2.27.23 > Sean Costigan, PhD

In the face of withering cyberattacks and increasing regulatory pressures, security cultures are coming under renewed scrutiny. Ask yourself: do people in your organization feel free to discuss or flag possible cybersecurity problems? For most, the answer is probably no. And the reason is likely because people are afraid of being wrong. People may also fear possibly losing their jobs or the organization’s time or money. Such concerns point to a serious problem: poor security culture.

Culture is easy to overlook and hard to get right. While it’s a snap for organizations to instill a blame culture, which is commonly reinforced through poor cybersecurity training, it is much harder to build resilience and help people become the backbone of secure organizations. Culture needs to be understood as people’s shared attitudes and beliefs – their system of shared knowledge and values – and that it has a direct impact on resilience.

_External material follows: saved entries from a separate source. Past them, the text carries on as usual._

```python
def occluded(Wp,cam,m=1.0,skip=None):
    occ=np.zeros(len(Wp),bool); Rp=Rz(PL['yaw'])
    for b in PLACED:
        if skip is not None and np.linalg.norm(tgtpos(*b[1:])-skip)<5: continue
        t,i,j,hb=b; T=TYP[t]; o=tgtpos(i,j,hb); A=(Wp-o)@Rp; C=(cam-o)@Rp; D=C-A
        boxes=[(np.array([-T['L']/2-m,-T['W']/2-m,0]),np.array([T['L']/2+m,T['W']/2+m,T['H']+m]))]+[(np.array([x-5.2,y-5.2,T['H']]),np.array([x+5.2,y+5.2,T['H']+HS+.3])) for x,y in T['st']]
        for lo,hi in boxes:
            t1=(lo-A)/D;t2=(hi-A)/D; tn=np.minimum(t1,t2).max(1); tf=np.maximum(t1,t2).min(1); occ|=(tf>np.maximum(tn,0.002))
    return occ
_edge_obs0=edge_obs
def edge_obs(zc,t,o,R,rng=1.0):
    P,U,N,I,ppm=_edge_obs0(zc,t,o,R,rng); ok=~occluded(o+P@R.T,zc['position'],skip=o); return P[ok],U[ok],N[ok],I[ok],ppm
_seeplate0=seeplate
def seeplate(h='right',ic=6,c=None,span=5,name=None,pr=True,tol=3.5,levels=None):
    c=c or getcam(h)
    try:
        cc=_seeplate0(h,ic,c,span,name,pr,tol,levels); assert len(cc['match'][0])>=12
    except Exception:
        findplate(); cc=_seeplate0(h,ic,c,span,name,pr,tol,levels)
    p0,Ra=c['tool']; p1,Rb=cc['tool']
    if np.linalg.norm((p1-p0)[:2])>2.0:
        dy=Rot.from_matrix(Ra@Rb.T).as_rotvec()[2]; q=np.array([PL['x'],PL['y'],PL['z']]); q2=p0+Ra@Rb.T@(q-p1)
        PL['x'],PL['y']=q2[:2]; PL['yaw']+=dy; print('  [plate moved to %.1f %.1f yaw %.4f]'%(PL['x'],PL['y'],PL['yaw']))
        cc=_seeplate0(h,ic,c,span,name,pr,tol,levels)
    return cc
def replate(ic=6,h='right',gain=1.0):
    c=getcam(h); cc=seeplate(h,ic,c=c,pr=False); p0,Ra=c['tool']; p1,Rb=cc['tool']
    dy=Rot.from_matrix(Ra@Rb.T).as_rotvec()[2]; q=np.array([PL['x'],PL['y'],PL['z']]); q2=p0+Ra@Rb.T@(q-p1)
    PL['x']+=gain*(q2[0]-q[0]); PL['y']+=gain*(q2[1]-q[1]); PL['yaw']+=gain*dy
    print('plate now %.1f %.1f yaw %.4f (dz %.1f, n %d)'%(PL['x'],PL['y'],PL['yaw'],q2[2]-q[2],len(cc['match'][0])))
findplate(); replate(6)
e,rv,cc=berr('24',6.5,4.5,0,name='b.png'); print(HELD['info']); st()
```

By now it should be abundantly clear that a poor security culture makes everyone’s job more difficult. For CISOs, whose tenure is the shortest in the C-suite, problematic points of view make their work even more challenging still. For example, the ugly phrase “one throat to choke” is regularly invoked to describe the faulty and outdated premise of placing sole responsibility on the CISO or CIO for what should be understood as organizational responsibility. The phrase itself indicates an unnecessarily adversarial view that pits security professionals against all comers, ensuring a poor outcome.

The pressure is getting to CISOs and it is not making the job of securing organizations any easier. When recently polled, 88% of CISOs reported they were moderately or tremendously stressed and 48% noted mental health concerns. CISOs working for government agencies and corporations have an enormous burden as well as an attractive skillset which is reflected in their short tenures: an average of 2 years, or roughly half that of chief information officers, according to a study by Korn Ferry.  (And it is not just CISOs. Recent studies report that cybersecurity professionals suffer greatly from the stress of their positions.)

Describing your Security Culture

Does this bleak binary describe your security culture: When things are working, it’s all good – but when it’s not, your hair is on fire? If so, it’s time to examine your security culture. To that end, organizations would do well to take a page out of aviation security and their organization-wide “just security” conception of security. Far from being a no-blame culture, which isn’t practicable in any event, just security places blame at the appropriate place, time and level. The focus on security culture has made aviation one of the safest industries, with expectations of even greater improvements to come.

The “see something say something” model is another to consider. It started as a national model to raise awareness of terrorism but has found wide applicability in other settings. Out of the box, the model posits that we all have responsibility for safety and security. However, with cybersecurity and the concept of “securing the weakest link” the results have been mixed at best. The reasons for that may be varied, but one stands out in particular: blame.

Training in cybersecurity has very typically been of the “gotcha gangster” variety: Employees are hit with emails seeking to entice otherwise well-meaning people into viewing malicious clickbait. Failures by employees are used to justify the training. Or employees are left to click through mind-numbing rote exercises to ensure compliance with policies, many of which are suspect. Even if you were to argue for a more charitable version of events and ostensibly train people out of certain behaviors, training hasn’t caught up and we are still ensnared in the web of blame and shame.

With so much at stake, it’s time to flip the script and ask what if people aren’t the weakest link, but are in fact a critical element in your organization’s security? From there, it’s but a hop to improve your organization’s security culture and footing. Whether that is increasing automation to reduce drudgery, proactively finding problems and solving them, or distributing the responsibilities for risk management, we are apt to do better when people are treated better. Nothing less than organizational success is at stake.

 

* Sean Costigan is this year’s Cyber Security Summit Co-Chair. He is the Director of Cyber Policy at Red Sift and a professor of cybersecurity at the George C. Marshall European Center for Security Studies.